Strong writing this week shows Language Choices applied consistently — not just in isolated moments. Assessors look for precision that serves this task: structural mechanisms named exactly and precise distinctions made at key argumentative moments.

What markers scan for

  • Language Choices applied consistently throughout — not only in isolated moments.
  • The specific task and topic visibly shaping how the strand is demonstrated.

Score Bands

  • Basic

    Language Choices is present but applied inconsistently or only at a surface level.

  • Strong

    Language Choices is applied consistently, with genuine understanding of what this task requires.

  • Excellent

    Language Choices is applied with sustained precision throughout, shaped by the specific demands of this task.

Now read · Student sample

Should Federal Politicians Have Term Limits?

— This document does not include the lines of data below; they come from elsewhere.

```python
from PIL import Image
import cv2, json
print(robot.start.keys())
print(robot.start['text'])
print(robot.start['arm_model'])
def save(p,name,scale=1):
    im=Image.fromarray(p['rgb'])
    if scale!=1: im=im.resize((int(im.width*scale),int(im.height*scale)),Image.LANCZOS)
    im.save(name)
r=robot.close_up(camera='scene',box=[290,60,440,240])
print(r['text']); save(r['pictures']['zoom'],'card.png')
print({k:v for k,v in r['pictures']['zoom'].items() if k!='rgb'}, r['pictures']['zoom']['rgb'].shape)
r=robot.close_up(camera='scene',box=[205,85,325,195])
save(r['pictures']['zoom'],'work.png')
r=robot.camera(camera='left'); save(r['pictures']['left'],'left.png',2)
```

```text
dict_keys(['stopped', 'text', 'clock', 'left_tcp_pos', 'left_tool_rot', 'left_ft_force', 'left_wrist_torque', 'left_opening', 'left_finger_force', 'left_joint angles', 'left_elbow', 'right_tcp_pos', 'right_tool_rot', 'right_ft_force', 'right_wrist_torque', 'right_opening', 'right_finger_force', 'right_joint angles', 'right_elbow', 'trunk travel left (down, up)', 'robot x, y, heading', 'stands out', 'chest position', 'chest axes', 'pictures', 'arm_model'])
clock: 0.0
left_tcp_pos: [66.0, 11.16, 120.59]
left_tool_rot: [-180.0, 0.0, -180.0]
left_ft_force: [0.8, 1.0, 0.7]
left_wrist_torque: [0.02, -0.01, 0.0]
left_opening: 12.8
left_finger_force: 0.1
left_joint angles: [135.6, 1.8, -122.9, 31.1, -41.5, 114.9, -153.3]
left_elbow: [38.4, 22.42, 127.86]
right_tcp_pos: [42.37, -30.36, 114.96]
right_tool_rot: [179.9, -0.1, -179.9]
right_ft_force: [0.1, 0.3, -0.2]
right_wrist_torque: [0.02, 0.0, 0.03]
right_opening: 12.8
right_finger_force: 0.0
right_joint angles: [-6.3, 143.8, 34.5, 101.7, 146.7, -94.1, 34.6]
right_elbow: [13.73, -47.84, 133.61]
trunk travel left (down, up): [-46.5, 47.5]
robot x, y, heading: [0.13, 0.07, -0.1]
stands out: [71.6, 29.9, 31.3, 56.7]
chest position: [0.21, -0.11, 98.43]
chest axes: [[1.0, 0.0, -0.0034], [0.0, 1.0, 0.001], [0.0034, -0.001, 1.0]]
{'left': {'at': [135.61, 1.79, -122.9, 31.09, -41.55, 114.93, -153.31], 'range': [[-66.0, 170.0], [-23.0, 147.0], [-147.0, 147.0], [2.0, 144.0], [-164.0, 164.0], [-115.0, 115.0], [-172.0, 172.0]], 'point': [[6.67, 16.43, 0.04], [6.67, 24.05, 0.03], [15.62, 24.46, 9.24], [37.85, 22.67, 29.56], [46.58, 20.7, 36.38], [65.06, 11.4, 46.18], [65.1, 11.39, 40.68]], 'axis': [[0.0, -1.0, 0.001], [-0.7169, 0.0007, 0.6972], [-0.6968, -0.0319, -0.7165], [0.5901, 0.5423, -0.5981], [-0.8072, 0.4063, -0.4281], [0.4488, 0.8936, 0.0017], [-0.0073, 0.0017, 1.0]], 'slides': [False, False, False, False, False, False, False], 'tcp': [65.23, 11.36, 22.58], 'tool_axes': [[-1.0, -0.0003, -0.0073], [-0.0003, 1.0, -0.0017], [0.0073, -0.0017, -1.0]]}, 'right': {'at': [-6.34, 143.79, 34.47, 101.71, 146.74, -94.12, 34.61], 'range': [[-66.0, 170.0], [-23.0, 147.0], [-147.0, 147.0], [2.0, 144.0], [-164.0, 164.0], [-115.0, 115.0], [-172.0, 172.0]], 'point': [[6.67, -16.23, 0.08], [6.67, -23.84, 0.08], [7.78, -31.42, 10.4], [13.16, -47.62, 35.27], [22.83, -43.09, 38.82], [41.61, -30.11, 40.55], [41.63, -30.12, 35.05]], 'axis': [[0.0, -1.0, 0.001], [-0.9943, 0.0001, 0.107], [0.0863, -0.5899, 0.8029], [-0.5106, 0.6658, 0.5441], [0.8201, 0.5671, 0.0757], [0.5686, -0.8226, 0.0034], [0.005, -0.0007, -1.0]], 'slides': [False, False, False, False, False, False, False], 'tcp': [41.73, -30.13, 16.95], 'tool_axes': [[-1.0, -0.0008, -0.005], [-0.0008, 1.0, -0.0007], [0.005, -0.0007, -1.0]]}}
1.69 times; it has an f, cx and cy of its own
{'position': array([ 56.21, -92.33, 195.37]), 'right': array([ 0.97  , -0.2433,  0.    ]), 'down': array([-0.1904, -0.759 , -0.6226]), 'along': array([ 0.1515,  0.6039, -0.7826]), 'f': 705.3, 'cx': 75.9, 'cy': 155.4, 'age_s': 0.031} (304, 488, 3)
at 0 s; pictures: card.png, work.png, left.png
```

Year 10 sample · \~300 words

Student sample for assessment

Written by a Year 10 student in Mackay, Queensland, Australia.

This submission argues in favour of introducing term limits for elected politicians at the federal level in Australia, on the grounds that unlimited tenure creates structural incentives that are inconsistent with democratic accountability. The case for term limits rests on a straightforward structural observation: politicians who can stand for re-election indefinitely are subject to two forms of incentive that can conflict with good governance. The first is the incentive to prioritise electoral survival over policy substance — taking positions that are popular with core supporters rather than those that are evidence-based and in the long-term public interest. The second is the accumulation of power and resources that comes with long tenure: relationships with industry, familiarity with the mechanisms of influence and the institutional advantages of incumbency all compound over time in ways that reduce the competitive fairness of elections. Term limits address both incentives by ensuring that all elected members are eventually required to face the end of their tenure, regardless of their accumulated power. The most common objection is that term limits remove experienced and effective legislators from positions they are still capable of filling. This is a genuine cost. Experience in legislative processes, institutional knowledge and established working relationships across party lines have value that cannot be immediately replaced. However, this objection proves too much: by the same logic, the judiciary, the public service and the military should also have no term limits or mandatory retirement ages, which is not a position most democracies adopt. The value of accountability and the prevention of entrenchment are held, in other institutional contexts, to outweigh the value of accumulated individual experience. The case for applying the same reasoning to elected politicians is not obviously weaker. The committee is invited to recommend the introduction of a three-term limit for members of the House of Representatives and a two-term limit for senators, with transitional arrangements for current serving members.